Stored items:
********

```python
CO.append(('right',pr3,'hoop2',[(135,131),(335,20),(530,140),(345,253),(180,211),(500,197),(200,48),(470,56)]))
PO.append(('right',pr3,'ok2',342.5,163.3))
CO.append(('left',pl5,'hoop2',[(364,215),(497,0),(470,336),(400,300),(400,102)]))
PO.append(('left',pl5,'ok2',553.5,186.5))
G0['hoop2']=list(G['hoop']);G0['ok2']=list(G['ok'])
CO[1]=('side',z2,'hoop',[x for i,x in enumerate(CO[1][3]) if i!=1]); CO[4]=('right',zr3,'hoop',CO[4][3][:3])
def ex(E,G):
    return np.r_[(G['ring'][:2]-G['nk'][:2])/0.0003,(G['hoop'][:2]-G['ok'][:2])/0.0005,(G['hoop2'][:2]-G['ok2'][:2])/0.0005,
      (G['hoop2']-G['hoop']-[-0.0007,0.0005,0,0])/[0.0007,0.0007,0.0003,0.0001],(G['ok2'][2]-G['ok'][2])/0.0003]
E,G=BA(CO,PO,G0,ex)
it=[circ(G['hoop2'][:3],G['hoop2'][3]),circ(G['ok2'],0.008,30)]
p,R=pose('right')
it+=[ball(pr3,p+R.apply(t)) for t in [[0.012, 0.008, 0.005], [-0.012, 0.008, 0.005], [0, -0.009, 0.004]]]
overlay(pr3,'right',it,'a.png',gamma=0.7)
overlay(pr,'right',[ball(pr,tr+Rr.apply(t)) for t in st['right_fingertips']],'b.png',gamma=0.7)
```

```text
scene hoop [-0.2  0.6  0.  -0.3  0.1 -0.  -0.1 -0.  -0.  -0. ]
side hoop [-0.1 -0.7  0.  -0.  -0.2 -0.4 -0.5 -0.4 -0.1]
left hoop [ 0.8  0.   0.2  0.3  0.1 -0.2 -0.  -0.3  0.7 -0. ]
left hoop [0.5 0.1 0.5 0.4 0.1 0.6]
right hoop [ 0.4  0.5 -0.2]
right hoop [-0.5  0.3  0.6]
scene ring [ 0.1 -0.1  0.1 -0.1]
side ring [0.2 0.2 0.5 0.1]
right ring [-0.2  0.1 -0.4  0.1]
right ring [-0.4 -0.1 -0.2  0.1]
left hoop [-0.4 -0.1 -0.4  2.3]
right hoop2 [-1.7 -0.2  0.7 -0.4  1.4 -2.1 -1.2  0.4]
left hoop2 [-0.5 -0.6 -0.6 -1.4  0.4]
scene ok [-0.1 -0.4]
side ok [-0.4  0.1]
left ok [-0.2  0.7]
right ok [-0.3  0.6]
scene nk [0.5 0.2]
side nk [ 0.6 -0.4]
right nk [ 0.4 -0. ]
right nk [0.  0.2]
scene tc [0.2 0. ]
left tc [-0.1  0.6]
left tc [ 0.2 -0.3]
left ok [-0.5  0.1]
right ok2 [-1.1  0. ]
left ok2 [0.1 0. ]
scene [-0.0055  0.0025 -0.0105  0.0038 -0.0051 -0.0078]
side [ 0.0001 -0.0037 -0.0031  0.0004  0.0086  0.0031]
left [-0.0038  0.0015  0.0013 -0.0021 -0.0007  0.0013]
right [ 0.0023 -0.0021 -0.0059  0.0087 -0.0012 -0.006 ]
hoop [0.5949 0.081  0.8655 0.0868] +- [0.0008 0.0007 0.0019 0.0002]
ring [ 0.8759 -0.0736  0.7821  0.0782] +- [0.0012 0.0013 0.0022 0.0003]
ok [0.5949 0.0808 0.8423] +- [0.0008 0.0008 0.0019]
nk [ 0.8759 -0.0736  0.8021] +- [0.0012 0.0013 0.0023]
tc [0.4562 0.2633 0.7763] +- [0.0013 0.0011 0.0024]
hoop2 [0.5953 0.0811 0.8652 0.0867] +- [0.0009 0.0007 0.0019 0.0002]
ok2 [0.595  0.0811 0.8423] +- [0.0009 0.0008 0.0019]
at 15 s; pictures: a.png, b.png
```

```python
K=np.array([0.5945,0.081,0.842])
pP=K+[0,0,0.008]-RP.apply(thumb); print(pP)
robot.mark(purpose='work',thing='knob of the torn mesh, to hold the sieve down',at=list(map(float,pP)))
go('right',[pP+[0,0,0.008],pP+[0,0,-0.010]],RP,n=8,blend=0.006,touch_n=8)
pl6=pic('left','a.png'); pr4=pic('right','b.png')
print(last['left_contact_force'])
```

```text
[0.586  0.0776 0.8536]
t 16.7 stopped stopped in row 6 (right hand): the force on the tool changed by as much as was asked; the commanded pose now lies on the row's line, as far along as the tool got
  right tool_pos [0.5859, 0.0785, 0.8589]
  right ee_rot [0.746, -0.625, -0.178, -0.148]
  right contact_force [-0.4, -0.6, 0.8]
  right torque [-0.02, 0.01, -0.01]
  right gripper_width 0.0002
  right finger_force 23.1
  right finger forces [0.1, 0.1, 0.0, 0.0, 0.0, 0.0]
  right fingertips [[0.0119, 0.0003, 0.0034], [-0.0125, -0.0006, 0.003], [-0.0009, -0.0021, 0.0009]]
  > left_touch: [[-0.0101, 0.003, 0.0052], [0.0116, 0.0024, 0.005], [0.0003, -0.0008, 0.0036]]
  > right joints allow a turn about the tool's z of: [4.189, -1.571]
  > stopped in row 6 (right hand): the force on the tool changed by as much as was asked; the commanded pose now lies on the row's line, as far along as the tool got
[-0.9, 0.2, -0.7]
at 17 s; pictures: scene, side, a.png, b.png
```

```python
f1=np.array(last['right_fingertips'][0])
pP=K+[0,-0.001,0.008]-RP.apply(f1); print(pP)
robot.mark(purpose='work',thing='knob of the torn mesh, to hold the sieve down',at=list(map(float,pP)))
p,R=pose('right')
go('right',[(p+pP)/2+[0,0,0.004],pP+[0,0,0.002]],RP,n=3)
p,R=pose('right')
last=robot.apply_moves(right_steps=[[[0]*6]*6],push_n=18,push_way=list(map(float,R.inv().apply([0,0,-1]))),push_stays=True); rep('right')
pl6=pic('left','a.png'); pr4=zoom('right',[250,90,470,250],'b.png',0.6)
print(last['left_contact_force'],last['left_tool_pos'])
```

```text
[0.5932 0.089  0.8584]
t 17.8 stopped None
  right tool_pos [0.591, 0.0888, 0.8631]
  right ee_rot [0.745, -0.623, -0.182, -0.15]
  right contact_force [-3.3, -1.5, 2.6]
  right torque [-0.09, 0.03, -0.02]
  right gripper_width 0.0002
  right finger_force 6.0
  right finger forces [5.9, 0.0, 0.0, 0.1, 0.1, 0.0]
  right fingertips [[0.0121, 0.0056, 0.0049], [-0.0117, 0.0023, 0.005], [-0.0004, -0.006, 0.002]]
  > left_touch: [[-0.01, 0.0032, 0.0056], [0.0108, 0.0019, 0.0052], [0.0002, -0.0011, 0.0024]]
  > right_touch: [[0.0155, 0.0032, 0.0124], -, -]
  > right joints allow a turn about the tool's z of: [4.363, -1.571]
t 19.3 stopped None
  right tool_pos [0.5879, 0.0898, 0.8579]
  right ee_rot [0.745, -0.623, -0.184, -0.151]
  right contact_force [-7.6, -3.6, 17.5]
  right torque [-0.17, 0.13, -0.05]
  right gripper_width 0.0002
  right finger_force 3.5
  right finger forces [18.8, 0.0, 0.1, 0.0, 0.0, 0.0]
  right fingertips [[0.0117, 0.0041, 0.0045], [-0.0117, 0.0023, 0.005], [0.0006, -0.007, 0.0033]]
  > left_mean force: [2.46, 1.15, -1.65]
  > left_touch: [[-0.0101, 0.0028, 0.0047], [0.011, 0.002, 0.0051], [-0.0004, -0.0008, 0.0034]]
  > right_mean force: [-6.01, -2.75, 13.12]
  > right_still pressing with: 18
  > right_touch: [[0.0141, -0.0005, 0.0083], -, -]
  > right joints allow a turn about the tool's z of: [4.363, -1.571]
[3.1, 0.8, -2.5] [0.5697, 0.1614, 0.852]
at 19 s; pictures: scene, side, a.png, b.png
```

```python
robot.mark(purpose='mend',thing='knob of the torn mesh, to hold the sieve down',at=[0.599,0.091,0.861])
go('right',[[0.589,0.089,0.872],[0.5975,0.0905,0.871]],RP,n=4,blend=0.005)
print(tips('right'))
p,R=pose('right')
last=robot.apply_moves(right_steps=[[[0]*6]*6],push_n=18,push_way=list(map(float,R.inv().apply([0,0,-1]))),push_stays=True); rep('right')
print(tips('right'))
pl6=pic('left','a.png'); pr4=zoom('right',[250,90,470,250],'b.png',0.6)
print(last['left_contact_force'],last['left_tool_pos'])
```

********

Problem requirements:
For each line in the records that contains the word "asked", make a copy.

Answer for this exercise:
t 16.7 stopped stopped in row 6 (right hand): the force on the tool changed by as much as was asked; the commanded pose now lies on the row's line, as far along as the tool got
  > stopped in row 6 (right hand): the force on the tool changed by as much as was asked; the commanded pose now lies on the row's line, as far along as the tool got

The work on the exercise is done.